Der gewaltsame Tod Susannas hatte die Menschen in der Region von Mainz und Wiesbaden und weit darüber hinaus aufgewühlt. Susanna starb, das ergaben die Ermittlungen, bereits am 22. Mai 2018 abends oder in der darauffolgenden Nacht. Mehrere Tage wurde damals vergeblich nach der vermissten Schülerin aus Mainz gesucht, ihre in der Erde verscharrte Leiche fand die Polizei erst am 6. Juni in Wiesbaden-Erbenheim. Besonders war der Fall auch deshalb, weil Ali B. kurz nach der Tat mitsamt seiner Familie in den Nordirak ausgereist war. Die dort herrschenden Kurden übergaben ihn der Bundespolizei, die ihn nach Deutschland zurückbrachte.

Hoch emotional

Mitten in der Pubertät, vielleicht etwas naiv, aber auf jeden Fall liebenswert und großzügig – so beschreiben Freunde und auch ihre Mutter Susanna. Der Mutter ist es ein Anliegen, dass die Öffentlichkeit ihre Tochter so kennenlernt, wie sie wirklich war.

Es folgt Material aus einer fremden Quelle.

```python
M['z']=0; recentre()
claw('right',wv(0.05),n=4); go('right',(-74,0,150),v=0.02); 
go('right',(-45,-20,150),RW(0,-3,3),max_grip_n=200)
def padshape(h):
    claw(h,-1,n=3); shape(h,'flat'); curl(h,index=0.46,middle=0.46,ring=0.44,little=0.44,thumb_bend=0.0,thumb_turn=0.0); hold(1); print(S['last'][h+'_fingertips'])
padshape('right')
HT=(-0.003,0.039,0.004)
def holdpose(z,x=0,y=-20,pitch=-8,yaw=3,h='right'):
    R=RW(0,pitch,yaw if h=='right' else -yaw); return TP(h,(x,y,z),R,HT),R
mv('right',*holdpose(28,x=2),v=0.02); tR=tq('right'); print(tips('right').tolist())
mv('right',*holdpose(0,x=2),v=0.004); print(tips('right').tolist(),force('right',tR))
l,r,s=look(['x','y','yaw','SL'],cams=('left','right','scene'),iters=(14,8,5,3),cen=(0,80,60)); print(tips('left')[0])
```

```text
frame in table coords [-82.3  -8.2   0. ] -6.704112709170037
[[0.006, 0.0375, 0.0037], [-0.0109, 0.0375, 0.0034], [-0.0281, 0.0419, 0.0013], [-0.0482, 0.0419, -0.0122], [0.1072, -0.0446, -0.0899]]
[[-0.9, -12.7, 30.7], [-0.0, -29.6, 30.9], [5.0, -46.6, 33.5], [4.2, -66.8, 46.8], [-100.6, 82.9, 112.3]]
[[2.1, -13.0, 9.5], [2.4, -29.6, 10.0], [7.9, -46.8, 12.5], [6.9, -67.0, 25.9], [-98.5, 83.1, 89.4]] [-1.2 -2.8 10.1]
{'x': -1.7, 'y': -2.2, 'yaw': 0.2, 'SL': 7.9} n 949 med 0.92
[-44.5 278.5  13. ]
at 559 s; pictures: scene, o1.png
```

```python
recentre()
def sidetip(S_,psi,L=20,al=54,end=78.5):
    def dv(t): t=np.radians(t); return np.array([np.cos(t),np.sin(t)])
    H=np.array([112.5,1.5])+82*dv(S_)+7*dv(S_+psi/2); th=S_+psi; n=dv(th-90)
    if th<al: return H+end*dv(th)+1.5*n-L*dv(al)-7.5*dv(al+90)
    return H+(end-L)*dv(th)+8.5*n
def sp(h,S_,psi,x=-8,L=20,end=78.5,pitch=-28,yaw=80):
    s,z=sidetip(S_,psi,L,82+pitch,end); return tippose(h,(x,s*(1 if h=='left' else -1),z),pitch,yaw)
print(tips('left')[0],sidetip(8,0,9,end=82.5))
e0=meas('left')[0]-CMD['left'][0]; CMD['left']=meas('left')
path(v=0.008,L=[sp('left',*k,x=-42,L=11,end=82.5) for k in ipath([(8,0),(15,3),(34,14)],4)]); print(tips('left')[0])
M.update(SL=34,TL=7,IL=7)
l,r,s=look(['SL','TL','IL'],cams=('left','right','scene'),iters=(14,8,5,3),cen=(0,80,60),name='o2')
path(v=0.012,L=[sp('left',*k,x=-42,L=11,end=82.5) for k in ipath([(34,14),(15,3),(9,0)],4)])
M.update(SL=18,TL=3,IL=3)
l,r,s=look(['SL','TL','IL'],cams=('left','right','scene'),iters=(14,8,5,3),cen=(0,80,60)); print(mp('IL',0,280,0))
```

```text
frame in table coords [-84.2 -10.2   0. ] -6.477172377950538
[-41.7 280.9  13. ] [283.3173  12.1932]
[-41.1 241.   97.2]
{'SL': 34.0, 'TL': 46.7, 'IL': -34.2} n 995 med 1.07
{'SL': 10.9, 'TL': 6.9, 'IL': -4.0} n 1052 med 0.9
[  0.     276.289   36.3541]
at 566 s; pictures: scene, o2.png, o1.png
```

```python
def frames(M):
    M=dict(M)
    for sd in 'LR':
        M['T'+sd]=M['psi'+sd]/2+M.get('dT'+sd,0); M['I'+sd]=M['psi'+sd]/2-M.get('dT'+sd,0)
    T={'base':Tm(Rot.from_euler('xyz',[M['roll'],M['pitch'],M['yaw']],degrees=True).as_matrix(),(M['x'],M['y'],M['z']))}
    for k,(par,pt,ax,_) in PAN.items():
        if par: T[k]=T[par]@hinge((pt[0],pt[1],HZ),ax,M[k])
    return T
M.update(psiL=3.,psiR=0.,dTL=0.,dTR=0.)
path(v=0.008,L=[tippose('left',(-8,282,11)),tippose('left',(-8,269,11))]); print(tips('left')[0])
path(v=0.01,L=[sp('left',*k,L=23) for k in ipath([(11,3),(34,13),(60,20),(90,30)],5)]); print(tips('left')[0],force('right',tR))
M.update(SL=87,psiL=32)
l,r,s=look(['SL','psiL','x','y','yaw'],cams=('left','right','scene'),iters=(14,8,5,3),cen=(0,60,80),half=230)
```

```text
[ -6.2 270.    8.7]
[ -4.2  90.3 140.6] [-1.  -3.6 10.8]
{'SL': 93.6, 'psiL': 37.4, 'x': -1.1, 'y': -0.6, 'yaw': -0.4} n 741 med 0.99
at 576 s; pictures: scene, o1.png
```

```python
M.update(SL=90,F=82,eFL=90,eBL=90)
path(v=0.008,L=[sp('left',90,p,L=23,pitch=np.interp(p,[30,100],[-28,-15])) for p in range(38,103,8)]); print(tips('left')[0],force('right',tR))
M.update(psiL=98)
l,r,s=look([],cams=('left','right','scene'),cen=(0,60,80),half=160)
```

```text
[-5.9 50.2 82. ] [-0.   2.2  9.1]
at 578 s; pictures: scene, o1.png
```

Hoch emotional wird es am vorletzten Prozesstag, als die Mutter die schlimmste Zeit ihres Lebens beschreibt – als sie die Nachricht vom Tod Susannas erhielt. Sie habe das Zimmer von Susanna in ihrer Wohnung danach ein halbes Jahr nicht betreten, erzählt sie unter Tränen vor Gericht.

So emotional Susannas Familie auf der einen Seite, so kalt wirkt der Angeklagte. Schildert er die Tat, scheint es, als wäre es ein Theaterstück, das er spielt, nichts, was ihn ernsthaft betrifft. "Er hätte auch über die Zubereitung von Spargel sprechen können", sagt Staatsanwältin Sabine Kolb-Schlotter in ihrem Plädoyer. Eine Gutachterin attestiert dem 22-Jährigen eine Persönlichkeitsstörung, er sei nicht zu Empathie fähig, er könne sich nicht in andere Menschen einfühlen.

Sein Verteidiger Marcus Steffel meint, er könne deshalb keinem Erwachsenen in dem Alter gleichgestellt werden. Ali B. habe weder durch sein Elternhaus noch durch sein soziales Umfeld Kontrolle erfahren. "Das heißt aber nicht, dass er kein Schuldbewusstsein hat", sagt Steffel in seinem Schlussvortrag. Doch so richtig klar wird auch durch die Aussage von Ali B. nicht, warum Susanna sterben musste. Vergewaltigt habe er sie nicht, beteuert Ali B. vor Gericht.

Aus Sicht der Staatsanwaltschaft tötete er die 14-Jährige, um die Vergewaltigung zu verdecken. Sie fordert für ihn lebenslange Haft. Erkennen die Richter eine besondere Schwere der Schuld, ist eine Haftentlassung nach 15 Jahren so gut wie ausgeschlossen.

Erfahrener Richter

Das Verfahren geführt hat der Vorsitzende Richter Jürgen Bonk. Er gilt als sehr erfahrener Richter, der den Prozessbeteiligten zugewandt ist, aber auch sehr detailliert und äußerst akribisch nachfragt. Mit den vielen jugendlichen Zeugen geht Bonk freundlich, aber dennoch bestimmt um. So oft wie möglich trifft er sich vorab mit ihnen, zeigt ihnen den Saal und erklärt die Abläufe während der Aussage. Vor väterlich-strengen Ermahnungen scheut er nicht zurück.

"Bonk ist einer der besten Richter, ein Volljurist, aber Mensch geblieben", sagt Rudolf-Lothar Glas von der Opferschutzorganisation Weißer Ring. Einer ihrer Mitarbeiter hat Susannas Mutter und ihren Lebensgefährten beim Gang zum Gericht oder zum Anwalt begleitet. Die Organisation unterstützt Susannas Familie darüber hinaus finanziell, etwa für einen kurzen Erholungsurlaub oder für die Beerdigung.


Für Glas und den Weißen Ring wird nach dem Urteil die Begleitung von Susannas Familie nicht abrupt enden. "Wir werden uns telefonisch melden oder sie besuchen", sagt er. Für Susannas Mutter wird es nun darum gehen, sich aller offenen Fragen zum Trotz wieder so etwas wie Normalität in ihr Leben zurückzuholen.